We recently caught up with Wirefund’s Founder and CEO, Amit Sankey, to find out more about him and what is driving this (possibly!) unique approach.
Amit’s Background
Amit’s personal experiences tell us a lot about what is driving his passion to make a success out of Wirefund.
Amit studied Chemistry at Imperial College before doing a short stint at Citibank, where he found himself “a very tiny cog in a big machine – it’s difficult not to feel insignificant!” That said, Citibank were sufficiently aware of Amit to send him to India, where he had the chance to see how they assessed small business lending on the sub-continent. “The key lesson I learned was that very simple pieces of information were used to make a judgement call on whether to lend or not” – something that he has looked to embed in to Wirefund’s assessment process.
After 9 months with a global megabank, Amit switched his efforts to building a small business, selling baby foods in the UK and West Africa. Needing finance to grow, he’d not only signed a Personal Guarantee (PG) to his Bank but got his Mum to do the same (Amit’s PG not being worth a great deal at that point). In 2008, with the business struggling, a nervous Bank called in those PGs – Ouch! For Amit, “this was a really bad time for me, but particularly for my family – it made me terrified of borrowing!”
As a true entrepreneur, Amit did not hold back from starting again. This time he built a successful business managing catering services on offshore oil rigs – never borrowing a penny from a bank, as he “remained scared from past experiences”. Having proven his business (and catering) skills, Amit then looked at developing a restaurant, for which he would need a loan facility. Amit hunted high and low for finance that DID NOT require a “PG”, but failed every time.
So, what’s the point of a company’s “Limited Liability”?
Amit, off the back of his restaurant experience, found himself asking “just what is the point of Limited Liability” when every Bank demanded a PG. Utterly frustrated, he decided to address the issue of “borrower stress” on the business owner. His own research was showing him that you had to be a really quite large business to avoid additional risk being placed on the individual behind the business. “Banks see small businesses as too risky and too expensive, the Bank definition of a small business being a sub £25million turnover – that’s pretty big in my eyes, and no doubt to 90% of the population”. Amit is not a “Bank Basher”, and understands why “any bank will prefer a more secure £2m loan to a risky £20,000 loan – and they can’t make a profit on the latter given the way they are set up”.

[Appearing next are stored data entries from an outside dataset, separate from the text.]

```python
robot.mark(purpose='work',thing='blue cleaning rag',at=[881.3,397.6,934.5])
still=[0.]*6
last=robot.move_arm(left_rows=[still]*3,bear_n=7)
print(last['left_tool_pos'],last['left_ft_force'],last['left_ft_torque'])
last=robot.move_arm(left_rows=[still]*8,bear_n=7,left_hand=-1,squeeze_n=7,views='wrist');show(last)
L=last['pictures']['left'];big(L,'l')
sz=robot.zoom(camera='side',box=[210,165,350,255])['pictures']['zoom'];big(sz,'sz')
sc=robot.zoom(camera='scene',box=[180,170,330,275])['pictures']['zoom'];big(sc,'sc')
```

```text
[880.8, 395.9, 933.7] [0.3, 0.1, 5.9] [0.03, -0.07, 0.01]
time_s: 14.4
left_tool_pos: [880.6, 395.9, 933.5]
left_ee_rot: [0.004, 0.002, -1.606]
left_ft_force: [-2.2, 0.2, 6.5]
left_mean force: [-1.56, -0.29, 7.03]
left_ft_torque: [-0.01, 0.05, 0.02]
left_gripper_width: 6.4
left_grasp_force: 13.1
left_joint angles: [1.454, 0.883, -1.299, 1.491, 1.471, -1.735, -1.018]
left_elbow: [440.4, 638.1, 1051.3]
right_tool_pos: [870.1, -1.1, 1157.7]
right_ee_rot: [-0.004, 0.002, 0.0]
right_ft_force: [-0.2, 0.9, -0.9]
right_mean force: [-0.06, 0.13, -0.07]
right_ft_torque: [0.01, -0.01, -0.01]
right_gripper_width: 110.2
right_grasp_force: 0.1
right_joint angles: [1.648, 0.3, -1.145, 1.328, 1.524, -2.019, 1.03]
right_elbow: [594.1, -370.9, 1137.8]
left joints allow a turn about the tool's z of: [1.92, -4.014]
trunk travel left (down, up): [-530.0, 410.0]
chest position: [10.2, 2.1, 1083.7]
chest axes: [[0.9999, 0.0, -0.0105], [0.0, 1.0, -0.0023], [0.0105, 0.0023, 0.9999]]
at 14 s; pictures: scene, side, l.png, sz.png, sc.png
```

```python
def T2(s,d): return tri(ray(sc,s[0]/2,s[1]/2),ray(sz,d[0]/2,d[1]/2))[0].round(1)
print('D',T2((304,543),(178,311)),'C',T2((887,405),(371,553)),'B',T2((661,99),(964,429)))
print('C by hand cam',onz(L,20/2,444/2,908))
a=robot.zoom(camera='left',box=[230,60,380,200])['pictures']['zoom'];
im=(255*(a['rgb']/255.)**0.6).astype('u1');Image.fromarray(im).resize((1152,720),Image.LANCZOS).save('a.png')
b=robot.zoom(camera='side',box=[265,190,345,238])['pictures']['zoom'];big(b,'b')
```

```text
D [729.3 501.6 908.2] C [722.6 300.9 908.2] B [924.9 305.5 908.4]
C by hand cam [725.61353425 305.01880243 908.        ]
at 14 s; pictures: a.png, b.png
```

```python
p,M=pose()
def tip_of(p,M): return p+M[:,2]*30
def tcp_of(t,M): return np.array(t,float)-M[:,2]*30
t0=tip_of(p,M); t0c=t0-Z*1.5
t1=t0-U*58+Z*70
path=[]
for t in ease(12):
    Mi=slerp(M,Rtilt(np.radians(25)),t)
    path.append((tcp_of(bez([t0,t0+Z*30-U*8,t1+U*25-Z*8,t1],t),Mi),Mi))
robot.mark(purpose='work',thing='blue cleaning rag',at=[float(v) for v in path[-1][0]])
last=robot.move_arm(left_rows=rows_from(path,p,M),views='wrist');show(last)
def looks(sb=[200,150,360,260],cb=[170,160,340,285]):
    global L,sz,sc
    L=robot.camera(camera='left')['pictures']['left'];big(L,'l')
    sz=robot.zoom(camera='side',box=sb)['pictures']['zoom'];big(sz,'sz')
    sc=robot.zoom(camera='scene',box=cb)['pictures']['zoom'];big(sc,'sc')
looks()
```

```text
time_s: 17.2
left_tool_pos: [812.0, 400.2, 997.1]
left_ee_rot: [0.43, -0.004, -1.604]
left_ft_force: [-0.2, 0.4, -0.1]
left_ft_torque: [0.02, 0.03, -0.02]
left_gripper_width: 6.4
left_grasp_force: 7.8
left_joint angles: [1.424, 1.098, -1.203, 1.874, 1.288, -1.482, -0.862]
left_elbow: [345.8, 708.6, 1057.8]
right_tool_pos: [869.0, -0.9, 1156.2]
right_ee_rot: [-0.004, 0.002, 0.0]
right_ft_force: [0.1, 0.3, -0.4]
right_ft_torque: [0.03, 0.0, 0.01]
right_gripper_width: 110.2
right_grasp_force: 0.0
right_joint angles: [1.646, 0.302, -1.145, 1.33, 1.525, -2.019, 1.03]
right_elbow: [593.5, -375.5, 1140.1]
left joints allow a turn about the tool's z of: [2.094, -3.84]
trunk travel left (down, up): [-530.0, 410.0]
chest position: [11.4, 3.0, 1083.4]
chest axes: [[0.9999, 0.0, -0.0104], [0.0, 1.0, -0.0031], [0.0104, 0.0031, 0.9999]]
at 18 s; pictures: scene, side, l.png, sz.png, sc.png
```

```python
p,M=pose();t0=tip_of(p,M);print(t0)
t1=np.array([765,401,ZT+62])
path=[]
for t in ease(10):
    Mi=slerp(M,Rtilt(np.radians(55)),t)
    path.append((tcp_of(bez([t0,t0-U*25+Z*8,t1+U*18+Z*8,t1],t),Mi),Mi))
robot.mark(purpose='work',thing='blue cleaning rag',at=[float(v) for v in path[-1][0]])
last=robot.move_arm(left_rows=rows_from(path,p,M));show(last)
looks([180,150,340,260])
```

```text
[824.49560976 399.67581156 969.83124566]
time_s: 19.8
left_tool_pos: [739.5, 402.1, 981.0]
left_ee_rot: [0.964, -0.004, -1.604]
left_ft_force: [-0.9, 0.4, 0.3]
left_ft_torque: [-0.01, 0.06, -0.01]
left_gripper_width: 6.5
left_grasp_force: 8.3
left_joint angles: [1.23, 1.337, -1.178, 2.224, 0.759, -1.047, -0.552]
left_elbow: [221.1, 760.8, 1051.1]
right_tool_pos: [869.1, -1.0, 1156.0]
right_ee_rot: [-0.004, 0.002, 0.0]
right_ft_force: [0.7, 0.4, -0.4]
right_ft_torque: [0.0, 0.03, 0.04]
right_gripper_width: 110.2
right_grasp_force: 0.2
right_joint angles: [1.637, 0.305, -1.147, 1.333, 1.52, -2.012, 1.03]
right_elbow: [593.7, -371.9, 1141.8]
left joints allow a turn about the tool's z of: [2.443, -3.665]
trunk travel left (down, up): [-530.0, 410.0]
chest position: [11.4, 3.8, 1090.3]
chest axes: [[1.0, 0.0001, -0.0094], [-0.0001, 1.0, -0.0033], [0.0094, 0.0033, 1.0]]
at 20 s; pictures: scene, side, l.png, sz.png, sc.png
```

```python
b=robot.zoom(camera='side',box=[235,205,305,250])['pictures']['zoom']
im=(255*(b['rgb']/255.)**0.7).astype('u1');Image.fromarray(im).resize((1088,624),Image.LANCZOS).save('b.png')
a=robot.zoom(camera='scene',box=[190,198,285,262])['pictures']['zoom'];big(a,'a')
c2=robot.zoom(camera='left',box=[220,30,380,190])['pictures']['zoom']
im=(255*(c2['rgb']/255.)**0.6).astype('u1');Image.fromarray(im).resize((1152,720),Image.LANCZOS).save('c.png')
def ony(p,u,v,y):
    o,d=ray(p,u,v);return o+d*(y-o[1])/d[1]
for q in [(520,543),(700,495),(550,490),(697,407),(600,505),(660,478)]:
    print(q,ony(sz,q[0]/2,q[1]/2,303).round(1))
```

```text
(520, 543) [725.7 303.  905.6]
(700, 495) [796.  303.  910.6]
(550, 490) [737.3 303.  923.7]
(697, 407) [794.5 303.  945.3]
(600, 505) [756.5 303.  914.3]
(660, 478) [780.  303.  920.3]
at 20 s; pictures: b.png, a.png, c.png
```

In Amit’s view, the average person “wants good credit, wants to repay and really doesn’t want to walk away from what they owe”. It’s why Wirefund adhere to the “Limited Liability” principle, and don’t look to take a PG when lending.
How does Wirefund make a Lending Decision?
On the face of it, Wirefund are building more risk in to their business model, by not taking PGs. However, Amit says “right from the start, we aim to be responsible lenders, and we have to be comfortable with the risk in the actual business”. Due diligence appears quick and simple – Wirefund expect a high credit score (+50 with Experian) and will review bank statements to assess payments and receipts track record.
It’s not just about data checks however; Wirefund look at each business as an individual case, and will talk directly to the business owner.
Amit adds that “we are typically looking at businesses that have been trading for several years – these are owners who want to stay in business”.
How key is technology to the Wirefund business model?
If Banks cannot make a return from lending to SMEs, how does Wirefund do so (a question for Alternative Lenders!)? Amit stress the importance of technology: “Technology is fundamental to what we do, and there is a need for constant learning, constant improvements to security, speeding up assessment, keeping overheads to the absolute minimum”. Amit’s co-founder is Hasher Marouf – a fellow entrepreneur who has great experience in developing web apps for the health, property and crowdfunding sectors. Amit gave just one example of how they can use technology to speed up verification. “We ask the applicant to post up a picture of their passport and then post up a picture of themselves using their mobile phone – quick and low cost. A Bank will still ask you to schedule an appointment to present yourself in person, carrying your passport”.
The Future for Wirefund
Wirefund have made an encouraging start - “In the space of 3 months, we have already handled some 500 applications, and all new customers are performing well”. We asked Amit about his ambitions for the business. “For me it’s simple; we want to lend more, safely and responsibly”. He also wants positive feedback. “I get great pleasure when we get positive feedback from an SME owner – and positive compared to the huge businesses with huge resources we compete against”!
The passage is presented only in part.